Затем она рухнула на колени, и её кости так громко хрустнули, что Гвен вздрогнула. После этого девушку вырвало на гравий.
Гвен бросилась к ней, пытаясь помочь. Девушка что-то произнесла и оттолкнула её. Потом её снова вырвало.
Даже разбавленный ветром и дождём, запах рвоты казался странным. Сильно воняло кетонами[3]. А кроме того — пластмассой и жжёным сахаром, хотя этот запах ощущался слабее.
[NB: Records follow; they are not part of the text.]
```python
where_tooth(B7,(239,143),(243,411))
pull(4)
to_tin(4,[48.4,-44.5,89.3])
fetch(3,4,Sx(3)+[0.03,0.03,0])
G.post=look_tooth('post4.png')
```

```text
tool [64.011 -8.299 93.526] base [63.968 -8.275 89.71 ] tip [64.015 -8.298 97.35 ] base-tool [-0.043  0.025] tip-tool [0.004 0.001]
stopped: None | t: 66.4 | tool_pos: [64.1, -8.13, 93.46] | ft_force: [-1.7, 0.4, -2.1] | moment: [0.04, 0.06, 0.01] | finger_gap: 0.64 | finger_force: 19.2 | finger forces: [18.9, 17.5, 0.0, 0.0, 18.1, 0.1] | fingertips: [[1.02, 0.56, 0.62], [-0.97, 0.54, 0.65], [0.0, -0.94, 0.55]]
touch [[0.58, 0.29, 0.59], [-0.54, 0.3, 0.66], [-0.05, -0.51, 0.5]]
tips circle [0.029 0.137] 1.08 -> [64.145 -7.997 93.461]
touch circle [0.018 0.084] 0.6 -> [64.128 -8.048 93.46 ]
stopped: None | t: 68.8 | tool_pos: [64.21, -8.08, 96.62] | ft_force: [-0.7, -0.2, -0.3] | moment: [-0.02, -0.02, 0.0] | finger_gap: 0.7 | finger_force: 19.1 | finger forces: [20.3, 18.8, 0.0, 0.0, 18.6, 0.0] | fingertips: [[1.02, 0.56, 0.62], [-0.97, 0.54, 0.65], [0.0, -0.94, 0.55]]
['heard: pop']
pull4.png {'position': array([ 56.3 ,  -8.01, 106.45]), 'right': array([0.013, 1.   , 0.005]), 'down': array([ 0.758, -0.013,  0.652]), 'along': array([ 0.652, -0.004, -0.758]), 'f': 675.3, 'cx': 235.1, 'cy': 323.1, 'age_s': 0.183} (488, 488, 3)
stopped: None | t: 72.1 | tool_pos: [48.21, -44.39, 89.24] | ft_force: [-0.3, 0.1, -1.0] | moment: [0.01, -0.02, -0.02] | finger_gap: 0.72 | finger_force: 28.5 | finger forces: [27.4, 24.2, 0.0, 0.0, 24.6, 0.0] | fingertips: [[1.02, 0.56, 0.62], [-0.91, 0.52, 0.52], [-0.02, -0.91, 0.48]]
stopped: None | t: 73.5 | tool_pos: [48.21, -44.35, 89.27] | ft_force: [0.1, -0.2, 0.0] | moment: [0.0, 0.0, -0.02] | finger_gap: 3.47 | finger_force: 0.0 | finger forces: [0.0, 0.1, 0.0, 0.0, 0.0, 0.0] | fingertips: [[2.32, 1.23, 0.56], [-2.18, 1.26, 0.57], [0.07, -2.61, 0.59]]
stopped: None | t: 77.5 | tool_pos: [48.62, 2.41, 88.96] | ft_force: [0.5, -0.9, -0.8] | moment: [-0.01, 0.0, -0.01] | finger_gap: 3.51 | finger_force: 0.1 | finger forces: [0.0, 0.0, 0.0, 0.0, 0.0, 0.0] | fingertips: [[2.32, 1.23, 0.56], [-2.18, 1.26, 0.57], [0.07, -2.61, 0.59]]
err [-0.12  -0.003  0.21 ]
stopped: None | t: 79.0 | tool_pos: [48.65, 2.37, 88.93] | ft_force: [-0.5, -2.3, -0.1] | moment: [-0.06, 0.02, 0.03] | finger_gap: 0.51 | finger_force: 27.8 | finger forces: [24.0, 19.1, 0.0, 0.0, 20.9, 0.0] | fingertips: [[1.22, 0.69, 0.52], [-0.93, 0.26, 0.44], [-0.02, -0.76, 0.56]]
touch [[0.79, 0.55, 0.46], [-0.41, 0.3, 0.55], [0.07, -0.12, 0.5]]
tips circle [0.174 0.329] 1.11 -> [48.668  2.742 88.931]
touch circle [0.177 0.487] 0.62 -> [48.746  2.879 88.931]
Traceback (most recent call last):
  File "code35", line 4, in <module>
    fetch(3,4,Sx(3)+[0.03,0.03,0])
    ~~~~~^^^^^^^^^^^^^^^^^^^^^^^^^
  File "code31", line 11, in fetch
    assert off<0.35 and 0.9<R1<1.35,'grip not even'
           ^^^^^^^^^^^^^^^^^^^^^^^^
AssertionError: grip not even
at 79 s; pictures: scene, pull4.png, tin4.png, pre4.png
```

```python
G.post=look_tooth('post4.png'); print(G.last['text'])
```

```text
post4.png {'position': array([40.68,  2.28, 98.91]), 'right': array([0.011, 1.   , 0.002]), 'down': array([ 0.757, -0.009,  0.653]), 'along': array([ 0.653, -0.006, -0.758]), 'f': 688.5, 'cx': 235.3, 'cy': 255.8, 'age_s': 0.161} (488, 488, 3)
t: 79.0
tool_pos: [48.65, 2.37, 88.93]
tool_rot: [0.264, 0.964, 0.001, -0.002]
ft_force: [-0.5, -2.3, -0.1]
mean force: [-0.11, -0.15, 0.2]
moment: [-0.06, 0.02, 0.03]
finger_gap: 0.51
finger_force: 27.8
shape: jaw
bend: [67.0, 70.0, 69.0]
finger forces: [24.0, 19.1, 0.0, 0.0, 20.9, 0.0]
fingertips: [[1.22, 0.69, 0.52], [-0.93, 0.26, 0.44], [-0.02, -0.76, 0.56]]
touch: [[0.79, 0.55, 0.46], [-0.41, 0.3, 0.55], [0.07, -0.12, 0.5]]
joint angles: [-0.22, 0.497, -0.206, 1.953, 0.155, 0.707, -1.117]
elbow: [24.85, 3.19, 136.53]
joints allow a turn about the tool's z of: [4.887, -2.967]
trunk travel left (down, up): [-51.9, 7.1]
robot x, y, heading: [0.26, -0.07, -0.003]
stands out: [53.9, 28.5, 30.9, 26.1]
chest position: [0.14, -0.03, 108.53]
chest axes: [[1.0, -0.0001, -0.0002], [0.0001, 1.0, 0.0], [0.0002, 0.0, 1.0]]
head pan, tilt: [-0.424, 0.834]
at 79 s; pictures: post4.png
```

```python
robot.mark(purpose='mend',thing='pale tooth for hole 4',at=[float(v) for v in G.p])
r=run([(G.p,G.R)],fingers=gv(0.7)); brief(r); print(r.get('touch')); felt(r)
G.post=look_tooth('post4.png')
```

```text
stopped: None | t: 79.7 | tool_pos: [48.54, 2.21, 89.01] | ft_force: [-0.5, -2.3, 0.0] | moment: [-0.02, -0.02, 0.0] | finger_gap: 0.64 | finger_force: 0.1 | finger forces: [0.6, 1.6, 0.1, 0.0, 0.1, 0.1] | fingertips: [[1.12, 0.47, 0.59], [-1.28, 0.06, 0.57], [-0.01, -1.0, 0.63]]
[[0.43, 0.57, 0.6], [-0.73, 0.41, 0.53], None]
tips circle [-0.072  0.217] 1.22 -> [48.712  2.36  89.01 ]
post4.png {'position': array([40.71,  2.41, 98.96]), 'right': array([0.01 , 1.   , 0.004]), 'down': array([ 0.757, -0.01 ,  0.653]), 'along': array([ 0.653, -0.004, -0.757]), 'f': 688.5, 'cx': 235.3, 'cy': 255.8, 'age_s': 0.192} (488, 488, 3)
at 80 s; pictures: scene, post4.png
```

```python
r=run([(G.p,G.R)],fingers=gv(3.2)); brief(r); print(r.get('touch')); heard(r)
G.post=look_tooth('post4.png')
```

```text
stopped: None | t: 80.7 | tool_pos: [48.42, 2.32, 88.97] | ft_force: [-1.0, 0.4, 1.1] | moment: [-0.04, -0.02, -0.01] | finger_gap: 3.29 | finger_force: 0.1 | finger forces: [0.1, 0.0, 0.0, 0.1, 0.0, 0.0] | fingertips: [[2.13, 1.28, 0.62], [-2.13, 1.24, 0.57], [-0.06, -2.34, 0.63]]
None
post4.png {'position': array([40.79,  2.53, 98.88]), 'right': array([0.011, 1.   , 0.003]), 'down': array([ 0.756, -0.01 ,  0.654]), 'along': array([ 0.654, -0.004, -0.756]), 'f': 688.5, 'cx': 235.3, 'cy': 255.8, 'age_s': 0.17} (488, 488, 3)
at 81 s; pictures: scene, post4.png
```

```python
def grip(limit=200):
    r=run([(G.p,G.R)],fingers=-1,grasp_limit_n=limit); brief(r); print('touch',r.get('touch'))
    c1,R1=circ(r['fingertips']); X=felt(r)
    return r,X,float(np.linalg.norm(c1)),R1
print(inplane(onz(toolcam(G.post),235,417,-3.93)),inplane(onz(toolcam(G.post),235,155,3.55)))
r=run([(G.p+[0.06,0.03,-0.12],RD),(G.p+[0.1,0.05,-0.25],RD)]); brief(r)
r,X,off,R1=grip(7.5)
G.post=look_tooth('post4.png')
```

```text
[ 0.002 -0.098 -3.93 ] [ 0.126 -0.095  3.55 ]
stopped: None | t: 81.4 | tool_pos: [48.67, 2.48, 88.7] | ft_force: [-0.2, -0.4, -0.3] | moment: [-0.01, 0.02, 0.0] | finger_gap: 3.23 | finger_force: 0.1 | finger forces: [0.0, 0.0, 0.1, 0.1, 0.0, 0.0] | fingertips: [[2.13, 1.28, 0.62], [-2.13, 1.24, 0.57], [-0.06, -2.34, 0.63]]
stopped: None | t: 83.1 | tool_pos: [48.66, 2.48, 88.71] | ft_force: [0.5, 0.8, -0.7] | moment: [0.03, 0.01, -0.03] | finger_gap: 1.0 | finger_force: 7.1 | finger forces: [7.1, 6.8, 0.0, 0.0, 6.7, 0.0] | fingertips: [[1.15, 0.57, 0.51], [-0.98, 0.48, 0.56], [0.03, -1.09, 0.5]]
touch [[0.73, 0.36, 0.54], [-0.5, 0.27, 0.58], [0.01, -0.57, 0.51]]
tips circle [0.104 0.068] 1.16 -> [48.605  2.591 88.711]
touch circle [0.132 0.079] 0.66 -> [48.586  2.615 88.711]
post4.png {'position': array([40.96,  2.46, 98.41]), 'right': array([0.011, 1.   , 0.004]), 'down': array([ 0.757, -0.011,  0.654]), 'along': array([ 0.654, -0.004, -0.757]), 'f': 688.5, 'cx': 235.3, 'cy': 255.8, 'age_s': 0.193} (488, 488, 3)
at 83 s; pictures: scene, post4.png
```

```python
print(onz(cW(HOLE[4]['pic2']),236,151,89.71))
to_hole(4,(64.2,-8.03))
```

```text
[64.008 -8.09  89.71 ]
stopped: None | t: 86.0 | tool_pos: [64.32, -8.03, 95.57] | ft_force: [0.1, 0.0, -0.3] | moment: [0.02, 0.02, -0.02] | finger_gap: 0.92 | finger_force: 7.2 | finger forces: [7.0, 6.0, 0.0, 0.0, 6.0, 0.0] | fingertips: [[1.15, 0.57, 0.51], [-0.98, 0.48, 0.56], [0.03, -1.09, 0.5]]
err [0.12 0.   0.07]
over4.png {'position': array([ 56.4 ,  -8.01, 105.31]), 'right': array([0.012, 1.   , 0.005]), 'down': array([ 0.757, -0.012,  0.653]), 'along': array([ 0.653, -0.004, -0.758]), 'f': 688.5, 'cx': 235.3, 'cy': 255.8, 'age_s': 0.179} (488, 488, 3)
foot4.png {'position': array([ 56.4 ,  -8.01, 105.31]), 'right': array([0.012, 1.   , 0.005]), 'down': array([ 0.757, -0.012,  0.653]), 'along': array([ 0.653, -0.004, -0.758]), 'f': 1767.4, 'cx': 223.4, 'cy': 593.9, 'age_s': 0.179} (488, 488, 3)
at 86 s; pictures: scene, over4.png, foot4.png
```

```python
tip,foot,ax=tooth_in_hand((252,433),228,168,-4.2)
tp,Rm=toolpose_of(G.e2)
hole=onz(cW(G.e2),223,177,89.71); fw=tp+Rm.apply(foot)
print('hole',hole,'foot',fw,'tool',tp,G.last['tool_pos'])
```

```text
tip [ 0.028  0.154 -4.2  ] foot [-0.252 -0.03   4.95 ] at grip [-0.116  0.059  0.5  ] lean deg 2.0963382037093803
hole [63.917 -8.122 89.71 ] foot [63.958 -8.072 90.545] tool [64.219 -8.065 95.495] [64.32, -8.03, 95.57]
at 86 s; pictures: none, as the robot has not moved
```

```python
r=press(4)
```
— Всё хорошо, — сказала Гвен.
— Большие, большие, большие, — пробормотала девушка и закашлялась, словно пытаясь выплюнуть собственную печень.
Гвен подняла взгляд на Джеймса.
— Что, чёрт возьми, с ней не так? — спросила она. — И ещё… ой! Голова стала болеть сильнее.
— У меня тоже, — согласился он. Он пытался сохранять оптимизм, но Гвен чувствовала всё по его голосу. Боль.
— Ладно, — сказала она. — Если только это не вечерняя викторина в пабе, на которой что-то пошло не так…
Девушка поднялась на ноги, оттолкнув Гвен и Джеймса. Снова упала, ещё раз встала и сказала:
— Слава. Слава, слава, слава. Вздорный. Это хорошее слово.
Она покачнулась и посмотрела на Джеймса.
— Разве нет?
— Да, — ответил он, протягивая руку.
Девушка засмеялась, и из её носа полезли пузыри соплей. Её снова затошнило, и она судорожно съёжилась, прижимая локти к бокам, но рвоты больше не было.
— Глянец, — пробулькала она и побежала.
— Не позволяй ей… — начала Гвен.
Девушке не удалось убежать далеко. Она с неприятным звуком слепо врезалась в рушащуюся кирпичную стену и упала на спину.
Гвен и Джеймс помчались к ней. Её лицо и руки были оцарапаны и кровоточили. Нос оказался сломан. Из него текла кровь, которая под дождём быстро становилась розовой.
— Всё хорошо, всё хорошо, — принялась успокаивать её Гвен. — Как вас зовут? Можете назвать мне ваше имя?